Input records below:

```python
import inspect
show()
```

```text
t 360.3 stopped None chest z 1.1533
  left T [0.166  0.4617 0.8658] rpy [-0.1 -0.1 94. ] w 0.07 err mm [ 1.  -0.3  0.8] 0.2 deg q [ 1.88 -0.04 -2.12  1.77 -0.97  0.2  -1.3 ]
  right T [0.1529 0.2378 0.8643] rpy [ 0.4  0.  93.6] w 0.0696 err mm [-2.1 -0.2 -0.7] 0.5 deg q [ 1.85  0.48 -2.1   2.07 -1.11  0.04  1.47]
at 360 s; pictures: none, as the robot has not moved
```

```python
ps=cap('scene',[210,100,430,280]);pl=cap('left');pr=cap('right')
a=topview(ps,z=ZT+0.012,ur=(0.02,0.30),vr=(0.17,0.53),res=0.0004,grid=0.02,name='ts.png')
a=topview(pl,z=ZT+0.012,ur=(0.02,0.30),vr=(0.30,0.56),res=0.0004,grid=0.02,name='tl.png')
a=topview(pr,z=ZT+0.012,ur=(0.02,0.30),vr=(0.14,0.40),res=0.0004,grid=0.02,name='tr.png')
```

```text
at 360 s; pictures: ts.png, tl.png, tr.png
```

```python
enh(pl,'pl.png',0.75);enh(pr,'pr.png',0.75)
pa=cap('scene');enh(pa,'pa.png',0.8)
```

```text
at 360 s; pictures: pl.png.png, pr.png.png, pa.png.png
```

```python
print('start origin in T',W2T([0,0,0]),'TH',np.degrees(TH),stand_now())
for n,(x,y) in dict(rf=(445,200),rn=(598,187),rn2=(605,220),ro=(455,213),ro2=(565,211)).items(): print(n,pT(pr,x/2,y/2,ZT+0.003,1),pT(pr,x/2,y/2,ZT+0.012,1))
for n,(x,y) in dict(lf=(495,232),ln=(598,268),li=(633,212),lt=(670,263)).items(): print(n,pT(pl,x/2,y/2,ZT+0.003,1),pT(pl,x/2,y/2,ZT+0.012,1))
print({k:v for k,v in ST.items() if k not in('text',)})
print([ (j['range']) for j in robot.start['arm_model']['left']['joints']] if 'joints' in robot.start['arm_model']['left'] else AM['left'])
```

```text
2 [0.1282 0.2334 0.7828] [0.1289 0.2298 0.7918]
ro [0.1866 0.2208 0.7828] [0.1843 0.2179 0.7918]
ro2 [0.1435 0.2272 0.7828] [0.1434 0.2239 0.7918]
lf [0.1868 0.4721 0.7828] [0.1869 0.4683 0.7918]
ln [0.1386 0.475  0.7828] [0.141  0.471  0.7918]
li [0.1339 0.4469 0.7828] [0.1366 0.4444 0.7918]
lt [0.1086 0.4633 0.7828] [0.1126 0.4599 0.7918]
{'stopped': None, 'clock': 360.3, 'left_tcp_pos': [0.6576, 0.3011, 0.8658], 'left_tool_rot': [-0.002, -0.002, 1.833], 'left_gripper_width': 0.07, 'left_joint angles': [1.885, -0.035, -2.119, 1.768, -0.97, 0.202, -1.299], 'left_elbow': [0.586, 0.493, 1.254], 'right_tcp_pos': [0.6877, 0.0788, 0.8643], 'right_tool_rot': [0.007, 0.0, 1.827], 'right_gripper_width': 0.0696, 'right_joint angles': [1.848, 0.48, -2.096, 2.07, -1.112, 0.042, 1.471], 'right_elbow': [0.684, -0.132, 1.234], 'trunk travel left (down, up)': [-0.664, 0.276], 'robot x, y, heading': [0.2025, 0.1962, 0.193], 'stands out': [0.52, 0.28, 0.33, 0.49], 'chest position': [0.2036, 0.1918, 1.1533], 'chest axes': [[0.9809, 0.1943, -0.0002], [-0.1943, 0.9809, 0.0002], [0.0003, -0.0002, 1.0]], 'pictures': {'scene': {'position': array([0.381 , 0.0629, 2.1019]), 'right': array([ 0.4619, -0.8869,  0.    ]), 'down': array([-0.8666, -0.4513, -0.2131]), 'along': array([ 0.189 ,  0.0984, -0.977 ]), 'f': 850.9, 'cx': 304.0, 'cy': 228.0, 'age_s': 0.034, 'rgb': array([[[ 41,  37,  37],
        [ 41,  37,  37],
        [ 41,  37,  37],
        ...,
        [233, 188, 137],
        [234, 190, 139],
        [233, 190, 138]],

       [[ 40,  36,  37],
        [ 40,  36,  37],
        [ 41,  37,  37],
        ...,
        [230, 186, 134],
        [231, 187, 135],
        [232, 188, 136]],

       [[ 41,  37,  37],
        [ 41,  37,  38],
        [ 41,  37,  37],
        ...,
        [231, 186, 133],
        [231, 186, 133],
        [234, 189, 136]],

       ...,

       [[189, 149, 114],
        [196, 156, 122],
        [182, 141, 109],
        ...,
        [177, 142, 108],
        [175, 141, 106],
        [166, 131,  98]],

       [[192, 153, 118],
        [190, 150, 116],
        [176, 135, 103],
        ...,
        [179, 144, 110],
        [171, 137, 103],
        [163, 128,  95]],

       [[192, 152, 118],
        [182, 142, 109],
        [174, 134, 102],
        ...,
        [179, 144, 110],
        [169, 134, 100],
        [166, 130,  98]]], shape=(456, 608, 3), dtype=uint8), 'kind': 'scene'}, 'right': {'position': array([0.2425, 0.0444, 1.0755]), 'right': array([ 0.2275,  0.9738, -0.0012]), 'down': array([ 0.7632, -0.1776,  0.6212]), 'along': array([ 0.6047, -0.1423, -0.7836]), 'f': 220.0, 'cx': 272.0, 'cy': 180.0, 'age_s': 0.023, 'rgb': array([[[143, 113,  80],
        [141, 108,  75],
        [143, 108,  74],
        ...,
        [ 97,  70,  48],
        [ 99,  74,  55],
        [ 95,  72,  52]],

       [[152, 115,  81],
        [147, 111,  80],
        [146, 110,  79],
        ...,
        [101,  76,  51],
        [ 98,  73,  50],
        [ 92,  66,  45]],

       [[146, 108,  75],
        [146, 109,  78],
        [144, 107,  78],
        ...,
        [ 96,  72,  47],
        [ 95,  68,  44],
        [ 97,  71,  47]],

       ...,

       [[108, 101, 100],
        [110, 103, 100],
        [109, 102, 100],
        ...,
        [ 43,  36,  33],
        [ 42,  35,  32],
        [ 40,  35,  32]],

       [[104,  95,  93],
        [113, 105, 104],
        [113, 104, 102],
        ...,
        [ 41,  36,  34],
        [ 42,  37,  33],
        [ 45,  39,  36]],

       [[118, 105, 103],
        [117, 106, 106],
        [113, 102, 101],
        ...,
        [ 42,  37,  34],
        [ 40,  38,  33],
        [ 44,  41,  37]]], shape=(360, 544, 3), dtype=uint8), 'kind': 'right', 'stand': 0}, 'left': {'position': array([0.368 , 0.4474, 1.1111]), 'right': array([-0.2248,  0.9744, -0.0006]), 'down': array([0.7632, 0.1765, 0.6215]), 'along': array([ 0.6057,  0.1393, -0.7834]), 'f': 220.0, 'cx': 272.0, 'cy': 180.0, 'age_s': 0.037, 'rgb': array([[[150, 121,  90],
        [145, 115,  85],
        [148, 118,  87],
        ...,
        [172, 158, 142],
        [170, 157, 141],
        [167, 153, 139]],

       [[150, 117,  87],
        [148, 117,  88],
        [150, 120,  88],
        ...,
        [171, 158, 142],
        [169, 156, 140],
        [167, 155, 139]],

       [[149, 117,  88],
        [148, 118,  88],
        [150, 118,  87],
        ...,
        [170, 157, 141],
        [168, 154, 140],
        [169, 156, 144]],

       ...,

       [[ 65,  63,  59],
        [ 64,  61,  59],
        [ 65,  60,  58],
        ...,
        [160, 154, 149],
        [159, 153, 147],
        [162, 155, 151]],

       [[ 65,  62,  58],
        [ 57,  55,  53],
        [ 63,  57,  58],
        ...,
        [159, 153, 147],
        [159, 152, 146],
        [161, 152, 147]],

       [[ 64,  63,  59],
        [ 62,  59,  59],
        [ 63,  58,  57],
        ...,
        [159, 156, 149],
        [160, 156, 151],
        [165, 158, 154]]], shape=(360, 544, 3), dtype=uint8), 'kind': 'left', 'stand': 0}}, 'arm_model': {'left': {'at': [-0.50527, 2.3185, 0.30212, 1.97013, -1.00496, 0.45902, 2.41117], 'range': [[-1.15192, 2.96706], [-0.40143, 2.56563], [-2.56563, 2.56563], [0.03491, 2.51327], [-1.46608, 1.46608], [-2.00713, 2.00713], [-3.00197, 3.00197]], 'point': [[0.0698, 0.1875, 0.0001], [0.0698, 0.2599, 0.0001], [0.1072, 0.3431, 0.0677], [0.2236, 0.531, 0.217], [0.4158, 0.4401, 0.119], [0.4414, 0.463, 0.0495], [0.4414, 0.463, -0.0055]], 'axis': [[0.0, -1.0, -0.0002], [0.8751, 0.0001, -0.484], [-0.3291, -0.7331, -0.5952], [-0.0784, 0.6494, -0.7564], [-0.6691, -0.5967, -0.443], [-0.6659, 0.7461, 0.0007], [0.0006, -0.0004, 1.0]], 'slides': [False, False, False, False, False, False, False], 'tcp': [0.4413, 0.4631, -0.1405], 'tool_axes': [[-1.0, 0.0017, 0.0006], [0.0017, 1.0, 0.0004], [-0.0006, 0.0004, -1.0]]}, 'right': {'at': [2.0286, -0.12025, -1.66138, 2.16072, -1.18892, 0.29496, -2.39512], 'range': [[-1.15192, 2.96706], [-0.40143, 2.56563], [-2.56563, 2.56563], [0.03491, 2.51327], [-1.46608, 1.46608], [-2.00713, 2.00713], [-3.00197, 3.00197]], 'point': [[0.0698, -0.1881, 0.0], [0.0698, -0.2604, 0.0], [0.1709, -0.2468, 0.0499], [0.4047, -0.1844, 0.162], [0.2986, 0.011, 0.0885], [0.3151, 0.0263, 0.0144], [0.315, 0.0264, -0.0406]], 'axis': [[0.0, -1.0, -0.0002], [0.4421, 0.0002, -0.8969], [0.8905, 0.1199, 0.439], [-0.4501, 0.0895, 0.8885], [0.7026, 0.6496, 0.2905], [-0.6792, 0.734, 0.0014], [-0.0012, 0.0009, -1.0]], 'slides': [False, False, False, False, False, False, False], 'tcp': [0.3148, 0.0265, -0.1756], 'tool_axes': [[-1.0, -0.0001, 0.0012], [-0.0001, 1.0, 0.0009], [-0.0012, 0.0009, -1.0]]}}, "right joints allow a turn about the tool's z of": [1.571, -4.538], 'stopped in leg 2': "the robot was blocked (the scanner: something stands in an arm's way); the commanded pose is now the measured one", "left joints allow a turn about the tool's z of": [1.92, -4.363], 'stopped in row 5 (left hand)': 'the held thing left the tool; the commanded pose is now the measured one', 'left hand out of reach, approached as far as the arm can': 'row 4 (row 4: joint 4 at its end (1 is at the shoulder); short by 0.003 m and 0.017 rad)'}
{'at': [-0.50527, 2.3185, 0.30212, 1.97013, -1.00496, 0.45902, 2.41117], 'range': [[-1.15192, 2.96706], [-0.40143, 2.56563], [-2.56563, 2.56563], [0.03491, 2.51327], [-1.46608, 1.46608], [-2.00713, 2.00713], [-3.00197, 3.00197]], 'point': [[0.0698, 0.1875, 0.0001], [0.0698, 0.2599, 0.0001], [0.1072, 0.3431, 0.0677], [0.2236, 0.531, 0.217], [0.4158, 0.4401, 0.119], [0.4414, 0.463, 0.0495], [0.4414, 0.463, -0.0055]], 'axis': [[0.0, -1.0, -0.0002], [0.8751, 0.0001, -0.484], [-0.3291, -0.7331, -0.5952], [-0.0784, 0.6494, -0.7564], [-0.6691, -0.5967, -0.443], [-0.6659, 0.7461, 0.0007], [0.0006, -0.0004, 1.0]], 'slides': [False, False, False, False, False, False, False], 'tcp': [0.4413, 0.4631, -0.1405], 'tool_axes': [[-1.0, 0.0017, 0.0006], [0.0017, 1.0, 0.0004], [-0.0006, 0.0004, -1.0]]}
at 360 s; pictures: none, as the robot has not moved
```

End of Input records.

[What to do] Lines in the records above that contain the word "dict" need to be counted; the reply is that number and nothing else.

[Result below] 2